Ainda conforme o Setra, a retirada ocorre apenas “em linhas e em horários nos quais é legalmente permitida”. O sindicato informou que não seria possível verificar os dados de cada veículo que rodou nos últimos dias para confirmar a presença, ou não, dos trocadores. Das quatro linhas citadas pela reportagem, o Setra garantiu que, ontem, duas estavam com o agente. Já sobre as outras duas, o sindicato aguardava uma confirmação. Não houve retorno até o fechamento desta edição.

Além Disso

A sobrecarga de tarefas é fator que ataca diretamente a saúde do profissional. O principal problema é o estresse. O transtorno pode desencadear doenças, como a hipertensão, e agravar outras, como o diabetes.
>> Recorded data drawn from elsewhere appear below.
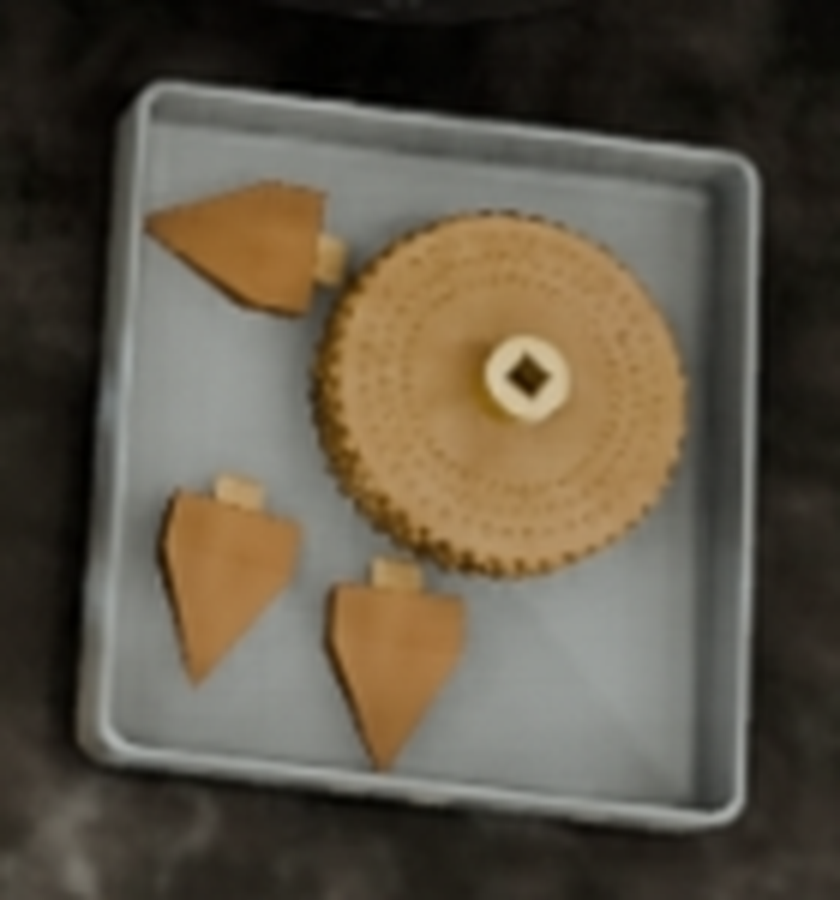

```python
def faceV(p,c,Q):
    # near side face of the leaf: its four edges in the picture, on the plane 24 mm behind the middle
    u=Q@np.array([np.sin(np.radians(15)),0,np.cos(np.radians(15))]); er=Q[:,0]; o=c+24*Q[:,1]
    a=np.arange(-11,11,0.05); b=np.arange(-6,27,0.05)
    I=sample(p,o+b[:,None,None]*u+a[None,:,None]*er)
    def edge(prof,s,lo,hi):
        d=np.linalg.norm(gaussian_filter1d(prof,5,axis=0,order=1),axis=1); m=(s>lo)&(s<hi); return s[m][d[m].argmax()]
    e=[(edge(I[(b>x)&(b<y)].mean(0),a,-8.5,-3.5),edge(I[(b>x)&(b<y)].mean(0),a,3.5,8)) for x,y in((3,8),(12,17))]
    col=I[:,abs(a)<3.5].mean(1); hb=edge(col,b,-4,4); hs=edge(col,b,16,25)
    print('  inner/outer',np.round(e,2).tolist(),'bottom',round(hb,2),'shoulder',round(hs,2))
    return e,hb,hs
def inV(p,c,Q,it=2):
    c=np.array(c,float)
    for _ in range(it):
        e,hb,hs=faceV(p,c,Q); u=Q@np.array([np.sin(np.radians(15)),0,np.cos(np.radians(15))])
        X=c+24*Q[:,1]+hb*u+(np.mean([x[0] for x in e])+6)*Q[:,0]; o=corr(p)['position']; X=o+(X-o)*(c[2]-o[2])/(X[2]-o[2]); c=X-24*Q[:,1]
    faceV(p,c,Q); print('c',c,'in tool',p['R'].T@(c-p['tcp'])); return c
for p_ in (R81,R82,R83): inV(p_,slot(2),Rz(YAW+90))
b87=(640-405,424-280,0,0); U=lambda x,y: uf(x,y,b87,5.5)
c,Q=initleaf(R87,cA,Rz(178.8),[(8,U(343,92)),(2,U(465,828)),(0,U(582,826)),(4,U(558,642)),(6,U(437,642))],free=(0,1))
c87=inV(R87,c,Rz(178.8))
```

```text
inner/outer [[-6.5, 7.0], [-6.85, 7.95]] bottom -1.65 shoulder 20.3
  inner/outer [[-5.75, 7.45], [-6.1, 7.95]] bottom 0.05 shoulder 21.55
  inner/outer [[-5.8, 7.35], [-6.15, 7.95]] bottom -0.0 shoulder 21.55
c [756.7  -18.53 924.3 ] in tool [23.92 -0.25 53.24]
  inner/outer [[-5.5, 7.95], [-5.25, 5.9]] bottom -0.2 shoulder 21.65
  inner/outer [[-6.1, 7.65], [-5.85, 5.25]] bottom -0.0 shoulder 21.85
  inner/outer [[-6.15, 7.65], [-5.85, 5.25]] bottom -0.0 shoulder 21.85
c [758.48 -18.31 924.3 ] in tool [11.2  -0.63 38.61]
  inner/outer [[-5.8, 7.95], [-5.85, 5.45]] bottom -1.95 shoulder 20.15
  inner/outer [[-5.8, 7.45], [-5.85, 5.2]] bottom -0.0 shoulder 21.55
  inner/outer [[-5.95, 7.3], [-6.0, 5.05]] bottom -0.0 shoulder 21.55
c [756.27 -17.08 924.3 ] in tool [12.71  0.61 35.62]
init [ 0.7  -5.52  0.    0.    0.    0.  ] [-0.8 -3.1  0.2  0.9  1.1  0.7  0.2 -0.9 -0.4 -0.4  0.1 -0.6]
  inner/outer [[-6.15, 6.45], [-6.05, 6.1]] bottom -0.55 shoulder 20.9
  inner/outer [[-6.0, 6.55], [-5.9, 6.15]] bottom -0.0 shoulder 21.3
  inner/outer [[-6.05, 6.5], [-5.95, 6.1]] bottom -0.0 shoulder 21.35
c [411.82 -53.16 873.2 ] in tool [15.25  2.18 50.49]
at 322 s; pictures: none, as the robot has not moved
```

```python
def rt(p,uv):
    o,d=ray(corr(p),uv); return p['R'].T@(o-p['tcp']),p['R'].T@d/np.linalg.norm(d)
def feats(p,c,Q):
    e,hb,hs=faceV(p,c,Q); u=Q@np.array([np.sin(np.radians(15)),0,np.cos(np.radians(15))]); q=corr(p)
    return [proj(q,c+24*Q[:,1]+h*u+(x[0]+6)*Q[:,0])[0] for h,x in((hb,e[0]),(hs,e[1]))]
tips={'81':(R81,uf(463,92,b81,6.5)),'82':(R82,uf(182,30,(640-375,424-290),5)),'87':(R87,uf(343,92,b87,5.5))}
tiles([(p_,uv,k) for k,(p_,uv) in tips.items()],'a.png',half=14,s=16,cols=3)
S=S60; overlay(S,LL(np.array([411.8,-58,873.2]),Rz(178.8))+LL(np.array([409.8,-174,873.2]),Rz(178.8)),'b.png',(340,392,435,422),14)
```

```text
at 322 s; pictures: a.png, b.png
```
As explicações são da médica Jaqueline Paschoal Azan de Castro, que trabalha com medicina do trabalho há 24 anos. 

“Dependendo da carga de trabalho, pode-se desenvolver um quadro conhecido como estafa. A pessoa pode parar no hospital, necessitando de um atendimento de urgência. O trânsito, a necessidade de receber pagamentos e a preocupação com assaltos são situações que estressam o motorista”, diz. Segundo ela, toda inclusão de tarefa que não é natural da função de um profissional deve passar, antes, por um treinamento.